Я как раз обернулся, чтобы взглянуть на исходящие слюной массы, когда Алекс хлопнул меня по плечу и сказал:

– Ты привыкнешь. Просто представь, что ты знаменитость, а это твои восторженные фаны.

Помогло не особо.

– Большая часть фанов не стремится сожрать объект своего обожания, – возразил я, поворачиваясь к Алексу.

Тот рассмеялся.

– Ну, что думаешь? – спросил он через несколько минут, положив руку на «плуг».

– Выглядит внушительно, – ответил я, с трудом отрывая взгляд от своих восторженных фанов.

– Когда приварю кожух, добавлю еще упоры для рук наверху, чтобы стрелкам было за что держаться.

Я все еще пялился на плуг.

– Тальбот, ты в порядке?

– Трейси и Николь не едут, – сказал я ему.

Он сочувственно кивнул. Его жена и ребенок согласились сесть в грузовик. Испанские семьи отличаются от американских. У них за мужчинами все еще остается последнее слово, и Алекс использовал свое право. Поскольку идея с фурой принадлежала Алексу, его жена и ребенок были избавлены от необходимости участвовать в отборе. Они заслужили свои места.

– А ты едешь, Алекс? – спросил я.

Он опустил глаза.

– Джед сказал, что я тоже могу воспользоваться исключительным правом, как моя жена и ребенок, но мне не хватило бы духу занять место какой-нибудь женщины или ребенка. Смогу ли я после этого называться мужчиной?

Он посмотрел мне в лицо.

– Я поучаствую в отборе за место стрелка на крыше. Если на то будет Божья воля, то поеду с моей Мартой.

Поцеловав пальцы, он перекрестился.

– Долго тебе еще? – спросил я, указывая на грузовик.

Алекс, похоже, был рад уйти от той темы, которую мы невольно затронули.

– Самое позднее, до завтра. У меня есть пара идей для кожуха. Хочу удостовериться, что из-за него фура не будет вязнуть на дороге и все такое прочее.

Мы даже вскользь об этом не упоминали, но, когда взгляд Алекса на секунду встретился с моим, все стало понятно. От этой разработки зависела жизнь его жены и ребенка.

Я подскочил на месте, когда не дальше чем в сотне ярдов от нас раздался выстрел. Алекс отвернулся и принялся за работу. Я собирался спросить инженера, не нужна ли ему какая-то помощь, но, похоже, всем своим поведением он намекал на то, что мне было лучше уйти.

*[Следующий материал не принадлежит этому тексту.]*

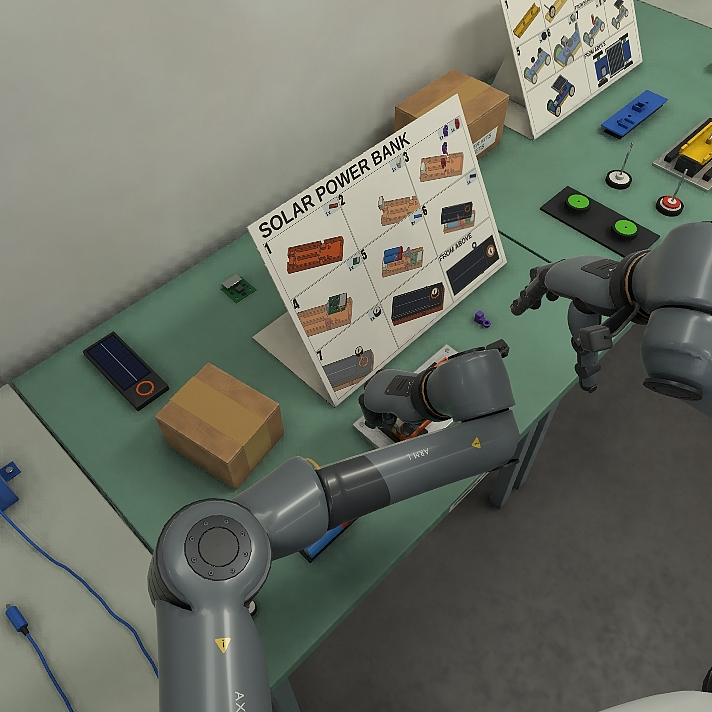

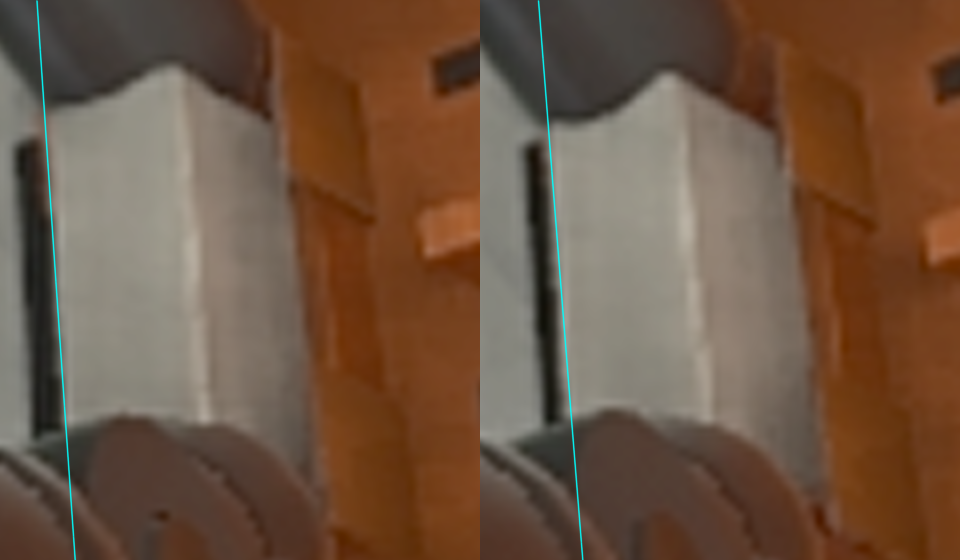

Потом я прикинул, не стоит ли отправиться в клуб и поговорить с Джедом, но вероятность того, что он развеет мое дурное настроение, была, увы, исчезающе мала. Я любил этого старика, но он все равно оставался брюзгливым сукиным сыном. Да и сам я был не лучше. В смысле, сукиным сыном, а не брюзгой.

– Ха, я сам могу поднять себе настроение, – кисло проговорил я, выходя на неспешную прогулку по периметру Литл Тертл.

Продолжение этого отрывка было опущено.